Libraries

Let’s discuss libraries in this lesson.

We'll cover the following

A collection of compiled modules is called a library. Libraries are not programs themselves; they do not have the main() function. Libraries contain compiled definitions of functions, structs, classes, and other features of modules, which are to be linked later by the linker to produce the program.

We can use dmd’s -lib command line option to create libraries. The following command makes a library that contains the “cat.d” and the “dog.d” modules. The name of the library is specified with the -of switch:

$ dmd animal/cat.d animal/dog.d -lib -ofanimal -w -de

The actual name of the library file depends on the platform. For example, the extension of library files is .a under Linux systems: animal.a.

Once the library is built, it is no longer necessary to specify the “animal/cat.d” and “animal/dog.d” modules individually. The library file is sufficient:

$ dmd deneme.d animal.a -w -de

The command above replaces the following one:

$ dmd deneme.d animal/cat.d animal/dog.d -w -de

As an exception, the D standard library Phobos need not be specified on the command line. That library is automatically included behind the scenes. Otherwise, it could be specified similar to the line below:

$ dmd deneme.d animal.a /usr/lib64/libphobos2.a -w -de

Note: The name and location of the Phobos library may be different on different systems.

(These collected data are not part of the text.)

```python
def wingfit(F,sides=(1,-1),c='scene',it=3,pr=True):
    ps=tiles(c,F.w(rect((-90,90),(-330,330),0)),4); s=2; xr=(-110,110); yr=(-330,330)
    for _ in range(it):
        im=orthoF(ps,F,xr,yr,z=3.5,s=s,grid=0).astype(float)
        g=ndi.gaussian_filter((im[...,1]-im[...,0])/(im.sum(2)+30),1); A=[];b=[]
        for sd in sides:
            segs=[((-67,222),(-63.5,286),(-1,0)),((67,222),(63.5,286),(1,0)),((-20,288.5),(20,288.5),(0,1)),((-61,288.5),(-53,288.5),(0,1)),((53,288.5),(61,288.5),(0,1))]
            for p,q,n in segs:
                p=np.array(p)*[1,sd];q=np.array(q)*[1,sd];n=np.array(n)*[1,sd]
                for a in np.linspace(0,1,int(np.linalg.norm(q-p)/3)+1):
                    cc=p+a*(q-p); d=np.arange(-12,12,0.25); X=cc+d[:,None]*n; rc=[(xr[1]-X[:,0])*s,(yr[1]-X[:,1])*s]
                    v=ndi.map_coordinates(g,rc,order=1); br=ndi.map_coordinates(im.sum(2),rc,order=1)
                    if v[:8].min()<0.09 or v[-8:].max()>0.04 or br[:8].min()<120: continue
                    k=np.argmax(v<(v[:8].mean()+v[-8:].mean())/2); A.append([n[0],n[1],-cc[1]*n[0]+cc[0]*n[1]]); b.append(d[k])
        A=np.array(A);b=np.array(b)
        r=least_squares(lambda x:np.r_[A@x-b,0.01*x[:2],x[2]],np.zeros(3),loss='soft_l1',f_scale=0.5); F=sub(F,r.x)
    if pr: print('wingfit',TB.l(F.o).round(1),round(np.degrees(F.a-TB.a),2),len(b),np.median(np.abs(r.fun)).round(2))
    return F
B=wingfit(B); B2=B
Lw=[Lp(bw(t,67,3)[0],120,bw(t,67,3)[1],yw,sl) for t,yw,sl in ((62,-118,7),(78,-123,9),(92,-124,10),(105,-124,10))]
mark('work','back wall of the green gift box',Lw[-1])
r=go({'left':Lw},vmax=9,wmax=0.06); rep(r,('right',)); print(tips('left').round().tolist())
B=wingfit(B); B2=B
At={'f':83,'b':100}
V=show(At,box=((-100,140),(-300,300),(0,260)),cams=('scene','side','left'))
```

Using libraries of other languages

D can use libraries that are written in some other compiled languages like C and C++. However, because different languages use different linkages, such libraries are available to D code only through their D bindings.

Linkage is the set of rules that determines the accessibility of entities in a library as well as how the names (symbols) of those entities are represented in compiled code. The names in compiled code are different from the names that the programmer writes in source code; the compiled names are name-mangled according to the rules of a particular language or compiler.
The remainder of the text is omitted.